Saturday, August 21, 2010

Church in a Shack

Well, not exactly…but we did meet for a second time with the church in L’Aquila. The first time, as you may recall, we met in a grove of black birches, in a field next to a restaurant. This time, we pulled into the parking lot of a shopping mall. Along one edge, we parked next to a line of those little wooden cabins you might plunk down in a mountain campground. We followed the singing (yes, we were late again), and climbed into one of the tiny, hot cabins, and there was the church! We were then ushered into an even tinier back room, where we would have translation. (We learned that the church doesn’t always know where it’s going to meet; Pastor Giorgio phones around 11:00 pm Saturday night to tell everyone where to go the next morning!)

I took a seat on a surprisingly fancy and upscale sofa, with carved wood and floral fabric, and began sketching our translator, the daughter of the pastor. She has been impressive, I thought as I sketched—20 years old, mature beyond her years, already tested and tried by the earthquake. She is well-positioned for a future place of leadership in the church.

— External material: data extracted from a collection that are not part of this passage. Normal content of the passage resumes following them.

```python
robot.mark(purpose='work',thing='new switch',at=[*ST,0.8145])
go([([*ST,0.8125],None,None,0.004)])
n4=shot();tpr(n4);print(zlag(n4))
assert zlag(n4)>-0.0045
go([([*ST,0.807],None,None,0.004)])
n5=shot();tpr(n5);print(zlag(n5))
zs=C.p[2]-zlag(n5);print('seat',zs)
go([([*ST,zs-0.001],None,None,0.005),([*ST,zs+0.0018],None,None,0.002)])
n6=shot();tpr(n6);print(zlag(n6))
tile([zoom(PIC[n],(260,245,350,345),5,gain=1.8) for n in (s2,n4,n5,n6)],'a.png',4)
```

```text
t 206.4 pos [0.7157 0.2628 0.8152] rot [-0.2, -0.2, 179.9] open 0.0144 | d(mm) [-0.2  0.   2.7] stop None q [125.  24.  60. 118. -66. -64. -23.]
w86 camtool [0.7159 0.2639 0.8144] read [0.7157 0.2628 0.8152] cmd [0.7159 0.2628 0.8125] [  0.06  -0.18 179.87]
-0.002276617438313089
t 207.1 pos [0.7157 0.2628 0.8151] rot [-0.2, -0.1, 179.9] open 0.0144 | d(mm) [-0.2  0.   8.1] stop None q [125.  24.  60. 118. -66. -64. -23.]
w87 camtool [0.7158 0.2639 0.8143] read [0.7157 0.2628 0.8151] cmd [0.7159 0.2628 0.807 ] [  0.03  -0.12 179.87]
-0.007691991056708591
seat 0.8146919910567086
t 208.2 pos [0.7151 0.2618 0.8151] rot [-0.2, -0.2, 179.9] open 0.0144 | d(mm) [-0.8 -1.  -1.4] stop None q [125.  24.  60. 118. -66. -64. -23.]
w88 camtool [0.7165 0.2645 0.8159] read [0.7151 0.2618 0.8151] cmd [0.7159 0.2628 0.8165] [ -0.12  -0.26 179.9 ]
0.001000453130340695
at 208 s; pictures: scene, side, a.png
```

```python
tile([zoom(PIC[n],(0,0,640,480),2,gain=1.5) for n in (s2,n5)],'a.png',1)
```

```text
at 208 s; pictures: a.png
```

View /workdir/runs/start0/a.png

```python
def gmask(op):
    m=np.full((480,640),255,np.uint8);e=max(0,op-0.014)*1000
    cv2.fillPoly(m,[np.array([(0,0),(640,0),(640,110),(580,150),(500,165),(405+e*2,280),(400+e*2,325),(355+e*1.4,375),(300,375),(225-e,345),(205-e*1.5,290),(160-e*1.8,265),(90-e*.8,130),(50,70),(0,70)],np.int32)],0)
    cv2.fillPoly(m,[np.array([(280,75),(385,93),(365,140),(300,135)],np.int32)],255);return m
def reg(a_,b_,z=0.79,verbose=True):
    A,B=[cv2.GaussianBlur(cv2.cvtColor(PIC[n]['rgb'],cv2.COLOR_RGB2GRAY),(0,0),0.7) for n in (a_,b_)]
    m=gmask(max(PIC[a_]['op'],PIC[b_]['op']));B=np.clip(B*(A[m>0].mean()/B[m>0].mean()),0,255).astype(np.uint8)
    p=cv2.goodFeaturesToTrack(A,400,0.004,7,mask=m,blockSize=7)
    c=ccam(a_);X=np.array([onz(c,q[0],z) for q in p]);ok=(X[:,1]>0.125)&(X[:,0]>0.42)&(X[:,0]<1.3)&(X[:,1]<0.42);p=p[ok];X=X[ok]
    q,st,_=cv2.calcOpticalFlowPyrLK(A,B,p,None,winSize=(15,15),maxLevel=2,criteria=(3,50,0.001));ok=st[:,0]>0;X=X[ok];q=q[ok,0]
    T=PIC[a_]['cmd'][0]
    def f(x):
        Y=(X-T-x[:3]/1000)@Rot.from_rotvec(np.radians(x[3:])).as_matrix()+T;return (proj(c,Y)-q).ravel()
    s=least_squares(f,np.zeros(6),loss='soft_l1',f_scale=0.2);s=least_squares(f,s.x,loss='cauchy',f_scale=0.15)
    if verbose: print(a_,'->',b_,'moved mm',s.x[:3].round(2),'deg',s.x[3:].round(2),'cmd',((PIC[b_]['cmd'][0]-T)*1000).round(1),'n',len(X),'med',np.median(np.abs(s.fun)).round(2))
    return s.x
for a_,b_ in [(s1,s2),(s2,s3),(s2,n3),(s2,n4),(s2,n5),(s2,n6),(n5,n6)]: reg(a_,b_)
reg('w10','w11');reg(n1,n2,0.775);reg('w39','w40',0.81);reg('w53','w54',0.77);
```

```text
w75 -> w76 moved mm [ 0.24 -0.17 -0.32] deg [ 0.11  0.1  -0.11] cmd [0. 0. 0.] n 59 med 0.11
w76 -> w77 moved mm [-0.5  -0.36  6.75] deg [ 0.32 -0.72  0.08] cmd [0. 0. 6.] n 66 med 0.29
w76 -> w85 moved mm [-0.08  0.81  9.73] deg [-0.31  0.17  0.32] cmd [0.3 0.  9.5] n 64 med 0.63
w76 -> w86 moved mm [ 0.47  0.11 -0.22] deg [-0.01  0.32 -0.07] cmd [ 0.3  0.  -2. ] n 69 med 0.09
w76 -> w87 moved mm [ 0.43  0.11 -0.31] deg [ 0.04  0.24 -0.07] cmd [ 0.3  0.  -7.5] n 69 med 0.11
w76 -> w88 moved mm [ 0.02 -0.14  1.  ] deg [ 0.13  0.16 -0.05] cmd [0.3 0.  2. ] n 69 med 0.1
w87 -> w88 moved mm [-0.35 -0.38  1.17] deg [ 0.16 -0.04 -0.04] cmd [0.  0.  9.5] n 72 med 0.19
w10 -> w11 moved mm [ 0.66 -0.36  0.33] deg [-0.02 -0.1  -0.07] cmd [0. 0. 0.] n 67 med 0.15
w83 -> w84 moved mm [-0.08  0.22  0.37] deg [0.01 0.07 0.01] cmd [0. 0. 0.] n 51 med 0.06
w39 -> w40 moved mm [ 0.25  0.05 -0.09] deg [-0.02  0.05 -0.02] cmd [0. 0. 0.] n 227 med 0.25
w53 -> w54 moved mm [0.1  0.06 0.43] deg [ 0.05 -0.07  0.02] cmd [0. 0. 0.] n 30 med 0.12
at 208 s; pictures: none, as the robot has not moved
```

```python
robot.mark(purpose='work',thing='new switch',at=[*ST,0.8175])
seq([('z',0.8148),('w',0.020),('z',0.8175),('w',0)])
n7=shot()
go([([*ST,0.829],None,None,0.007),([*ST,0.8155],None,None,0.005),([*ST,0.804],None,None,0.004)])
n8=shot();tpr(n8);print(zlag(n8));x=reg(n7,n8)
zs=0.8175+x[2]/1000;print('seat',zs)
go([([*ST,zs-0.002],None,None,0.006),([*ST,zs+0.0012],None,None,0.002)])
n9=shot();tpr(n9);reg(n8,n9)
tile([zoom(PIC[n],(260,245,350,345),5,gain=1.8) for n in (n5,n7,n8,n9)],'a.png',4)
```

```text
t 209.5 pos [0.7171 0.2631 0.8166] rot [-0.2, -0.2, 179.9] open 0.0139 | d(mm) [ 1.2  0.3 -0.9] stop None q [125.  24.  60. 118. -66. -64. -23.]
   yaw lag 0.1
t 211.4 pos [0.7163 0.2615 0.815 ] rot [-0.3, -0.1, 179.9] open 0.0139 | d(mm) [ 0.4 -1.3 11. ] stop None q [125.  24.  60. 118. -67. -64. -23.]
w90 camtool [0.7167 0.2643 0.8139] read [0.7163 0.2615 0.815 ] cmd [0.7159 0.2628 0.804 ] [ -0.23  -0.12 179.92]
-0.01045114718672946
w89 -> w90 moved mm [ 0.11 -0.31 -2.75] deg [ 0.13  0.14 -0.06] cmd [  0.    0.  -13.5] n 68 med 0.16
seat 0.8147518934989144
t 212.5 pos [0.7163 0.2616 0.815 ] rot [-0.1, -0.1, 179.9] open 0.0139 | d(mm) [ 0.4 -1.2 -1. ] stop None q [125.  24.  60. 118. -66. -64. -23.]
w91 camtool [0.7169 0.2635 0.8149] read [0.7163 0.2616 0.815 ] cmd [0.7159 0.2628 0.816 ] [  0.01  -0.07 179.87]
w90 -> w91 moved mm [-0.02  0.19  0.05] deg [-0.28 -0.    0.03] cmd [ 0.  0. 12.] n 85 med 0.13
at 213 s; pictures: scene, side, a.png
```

After the singing, an invitation came to share: what has God been doing in your life this week? And of course, they wanted to hear from us. As that bit of translation came, I signaled our team member Ellie, who speaks some Italian; it would be a nice token of respect to have someone from our team give a report in Italian. Immediately our team translator came over and reminded me of a cultural faux pas I was about to commit: women don’t speak in churches.

After a brief inner growl, I thanked him for the correction, and leaned over to Ellie’s husband, asked him to take the lead, and asked another man on our team to also give a report. Our dear and nervous team translator relaxed. He would speak too, he assured me, and introduce me as the ‘one responsible’ for the team. Sigh…ok, got the script, and not that I’m looking for honor and glory here, but it seemed that we had just been asked to act out something that felt very wrong to me—like a cold bucket of water on a lot of enthusiasm to report what God had done.

What felt like the quench of the Holy Spirit in my own spirit was miniscule compared to all that must have been quenched in the women not only in this church, but across Italy, and across so many other countries where this was the case. I felt a deep grief for the loss. The Body of Christ was hopping on one foot in so many contexts.

What would it take, Lord, to be able to move in freedom in the Italian church as a woman? What about someone like Sarah? With so few committed, engaged believers, with so few ‘workers in the field,’ would the Italian church forego someone like her because she is a woman? Not that the women are perfect of course, but….

Well, this is not a battle for me. Women have a faithful Advocate on high, who does want to hear from them, and who will fulfill his purposes for them. I trust that. Sara is in God’s hands, and he will help her find her voice and place in the church. I am sure she will navigate the cultural waters with great skill.